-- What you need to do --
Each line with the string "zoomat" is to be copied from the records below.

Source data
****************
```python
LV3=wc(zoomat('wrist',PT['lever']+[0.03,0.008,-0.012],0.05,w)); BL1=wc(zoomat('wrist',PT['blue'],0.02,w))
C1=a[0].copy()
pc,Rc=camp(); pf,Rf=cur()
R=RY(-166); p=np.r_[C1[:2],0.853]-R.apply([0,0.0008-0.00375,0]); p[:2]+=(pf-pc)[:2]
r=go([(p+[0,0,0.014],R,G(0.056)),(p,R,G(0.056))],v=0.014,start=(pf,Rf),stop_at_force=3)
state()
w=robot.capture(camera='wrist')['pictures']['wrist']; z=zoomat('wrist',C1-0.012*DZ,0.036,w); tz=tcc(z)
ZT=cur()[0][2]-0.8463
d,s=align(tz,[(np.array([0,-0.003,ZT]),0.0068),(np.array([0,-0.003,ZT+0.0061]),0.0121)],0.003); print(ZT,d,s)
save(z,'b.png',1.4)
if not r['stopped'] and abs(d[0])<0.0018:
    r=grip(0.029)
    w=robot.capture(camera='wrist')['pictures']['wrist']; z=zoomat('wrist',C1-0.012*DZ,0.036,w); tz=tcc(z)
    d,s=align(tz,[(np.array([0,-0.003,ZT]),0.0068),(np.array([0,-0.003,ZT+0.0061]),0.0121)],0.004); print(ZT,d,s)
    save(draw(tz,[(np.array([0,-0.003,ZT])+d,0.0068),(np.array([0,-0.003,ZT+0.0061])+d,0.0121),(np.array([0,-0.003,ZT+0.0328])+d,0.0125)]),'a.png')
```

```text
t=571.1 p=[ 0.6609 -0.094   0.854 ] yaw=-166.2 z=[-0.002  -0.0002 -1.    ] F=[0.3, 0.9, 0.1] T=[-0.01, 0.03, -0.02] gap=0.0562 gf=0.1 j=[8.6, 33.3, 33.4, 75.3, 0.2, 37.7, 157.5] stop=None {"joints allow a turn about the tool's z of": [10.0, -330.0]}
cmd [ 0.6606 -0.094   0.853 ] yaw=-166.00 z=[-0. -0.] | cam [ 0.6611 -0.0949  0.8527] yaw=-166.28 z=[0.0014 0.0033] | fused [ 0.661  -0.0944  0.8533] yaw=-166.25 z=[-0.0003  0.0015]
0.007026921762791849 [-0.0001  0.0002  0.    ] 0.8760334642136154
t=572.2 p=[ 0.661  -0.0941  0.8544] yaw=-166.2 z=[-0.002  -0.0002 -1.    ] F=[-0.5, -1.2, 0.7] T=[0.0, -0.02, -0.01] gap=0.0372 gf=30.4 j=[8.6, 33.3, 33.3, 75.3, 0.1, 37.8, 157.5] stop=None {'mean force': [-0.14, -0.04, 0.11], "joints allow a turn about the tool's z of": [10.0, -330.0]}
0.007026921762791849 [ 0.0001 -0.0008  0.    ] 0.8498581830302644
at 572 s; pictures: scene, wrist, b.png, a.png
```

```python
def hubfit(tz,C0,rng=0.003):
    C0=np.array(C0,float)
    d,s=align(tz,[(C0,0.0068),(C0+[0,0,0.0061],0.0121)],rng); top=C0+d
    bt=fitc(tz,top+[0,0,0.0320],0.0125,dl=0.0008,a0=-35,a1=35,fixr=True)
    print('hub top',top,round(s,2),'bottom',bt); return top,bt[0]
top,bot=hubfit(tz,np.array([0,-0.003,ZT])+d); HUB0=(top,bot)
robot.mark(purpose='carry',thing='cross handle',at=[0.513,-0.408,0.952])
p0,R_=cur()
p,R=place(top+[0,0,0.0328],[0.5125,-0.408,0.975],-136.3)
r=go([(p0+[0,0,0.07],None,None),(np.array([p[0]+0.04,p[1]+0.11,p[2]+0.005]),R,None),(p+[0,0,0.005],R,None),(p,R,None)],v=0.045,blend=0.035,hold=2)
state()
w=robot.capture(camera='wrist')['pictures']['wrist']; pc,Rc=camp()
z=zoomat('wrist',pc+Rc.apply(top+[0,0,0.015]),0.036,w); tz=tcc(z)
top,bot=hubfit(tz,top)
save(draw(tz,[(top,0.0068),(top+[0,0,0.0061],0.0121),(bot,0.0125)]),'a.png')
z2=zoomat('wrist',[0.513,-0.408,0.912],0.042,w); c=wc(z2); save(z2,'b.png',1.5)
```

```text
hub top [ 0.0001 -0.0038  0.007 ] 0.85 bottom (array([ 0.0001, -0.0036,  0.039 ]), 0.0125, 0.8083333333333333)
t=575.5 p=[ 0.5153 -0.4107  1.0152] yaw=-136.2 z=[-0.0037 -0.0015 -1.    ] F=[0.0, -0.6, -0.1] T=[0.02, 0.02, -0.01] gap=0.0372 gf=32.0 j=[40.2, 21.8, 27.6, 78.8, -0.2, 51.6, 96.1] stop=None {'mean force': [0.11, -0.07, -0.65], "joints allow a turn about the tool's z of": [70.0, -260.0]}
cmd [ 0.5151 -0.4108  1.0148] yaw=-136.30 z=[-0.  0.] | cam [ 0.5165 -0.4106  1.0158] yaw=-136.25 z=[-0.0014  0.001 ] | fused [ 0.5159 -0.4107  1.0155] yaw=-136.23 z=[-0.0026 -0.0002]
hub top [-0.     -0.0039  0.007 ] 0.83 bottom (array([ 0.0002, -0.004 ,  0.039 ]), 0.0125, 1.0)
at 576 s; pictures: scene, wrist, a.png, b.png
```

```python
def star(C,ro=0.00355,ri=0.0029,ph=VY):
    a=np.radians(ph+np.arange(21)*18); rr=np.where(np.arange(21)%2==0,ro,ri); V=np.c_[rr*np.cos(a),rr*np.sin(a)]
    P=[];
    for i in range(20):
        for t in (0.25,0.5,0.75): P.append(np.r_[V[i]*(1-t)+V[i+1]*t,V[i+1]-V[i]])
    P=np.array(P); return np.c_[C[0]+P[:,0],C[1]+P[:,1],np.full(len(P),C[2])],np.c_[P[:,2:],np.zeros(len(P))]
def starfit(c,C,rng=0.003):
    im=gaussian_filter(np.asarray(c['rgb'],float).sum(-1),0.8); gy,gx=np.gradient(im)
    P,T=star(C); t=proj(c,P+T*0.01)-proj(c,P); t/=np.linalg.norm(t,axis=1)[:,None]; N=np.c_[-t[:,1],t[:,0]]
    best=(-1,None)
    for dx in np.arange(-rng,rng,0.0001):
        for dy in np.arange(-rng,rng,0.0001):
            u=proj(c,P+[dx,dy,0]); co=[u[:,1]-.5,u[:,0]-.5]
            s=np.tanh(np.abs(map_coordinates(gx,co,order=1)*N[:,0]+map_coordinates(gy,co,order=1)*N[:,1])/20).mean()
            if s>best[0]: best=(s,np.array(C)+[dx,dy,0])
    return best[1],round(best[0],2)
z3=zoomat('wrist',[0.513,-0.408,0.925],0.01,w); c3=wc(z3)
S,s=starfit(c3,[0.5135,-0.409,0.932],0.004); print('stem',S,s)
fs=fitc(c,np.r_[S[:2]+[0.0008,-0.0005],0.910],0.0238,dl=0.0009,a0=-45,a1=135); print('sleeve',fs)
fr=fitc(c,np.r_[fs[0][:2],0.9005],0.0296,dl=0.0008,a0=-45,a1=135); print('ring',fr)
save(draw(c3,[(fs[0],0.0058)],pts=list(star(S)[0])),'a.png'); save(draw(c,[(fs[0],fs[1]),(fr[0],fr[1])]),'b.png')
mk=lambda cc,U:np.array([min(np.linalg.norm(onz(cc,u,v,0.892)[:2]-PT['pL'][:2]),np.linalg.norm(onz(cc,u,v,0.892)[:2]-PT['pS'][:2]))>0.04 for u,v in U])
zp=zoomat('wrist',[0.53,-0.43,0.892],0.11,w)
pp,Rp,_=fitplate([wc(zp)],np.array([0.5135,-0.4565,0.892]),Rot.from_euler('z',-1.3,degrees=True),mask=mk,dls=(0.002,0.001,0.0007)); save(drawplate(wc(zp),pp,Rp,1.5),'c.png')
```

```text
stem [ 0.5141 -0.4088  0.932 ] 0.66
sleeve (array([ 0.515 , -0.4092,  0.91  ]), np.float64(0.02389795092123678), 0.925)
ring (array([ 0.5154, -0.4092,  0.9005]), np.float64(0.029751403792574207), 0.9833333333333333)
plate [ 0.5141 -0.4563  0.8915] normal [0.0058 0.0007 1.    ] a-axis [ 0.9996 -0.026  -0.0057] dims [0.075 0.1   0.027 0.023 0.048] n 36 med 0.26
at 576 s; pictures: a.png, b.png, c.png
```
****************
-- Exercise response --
LV3=wc(zoomat('wrist',PT['lever']+[0.03,0.008,-0.012],0.05,w)); BL1=wc(zoomat('wrist',PT['blue'],0.02,w))
w=robot.capture(camera='wrist')['pictures']['wrist']; z=zoomat('wrist',C1-0.012*DZ,0.036,w); tz=tcc(z)
    w=robot.capture(camera='wrist')['pictures']['wrist']; z=zoomat('wrist',C1-0.012*DZ,0.036,w); tz=tcc(z)
z=zoomat('wrist',pc+Rc.apply(top+[0,0,0.015]),0.036,w); tz=tcc(z)
z2=zoomat('wrist',[0.513,-0.408,0.912],0.042,w); c=wc(z2); save(z2,'b.png',1.5)
z3=zoomat('wrist',[0.513,-0.408,0.925],0.01,w); c3=wc(z3)
zp=zoomat('wrist',[0.53,-0.43,0.892],0.11,w)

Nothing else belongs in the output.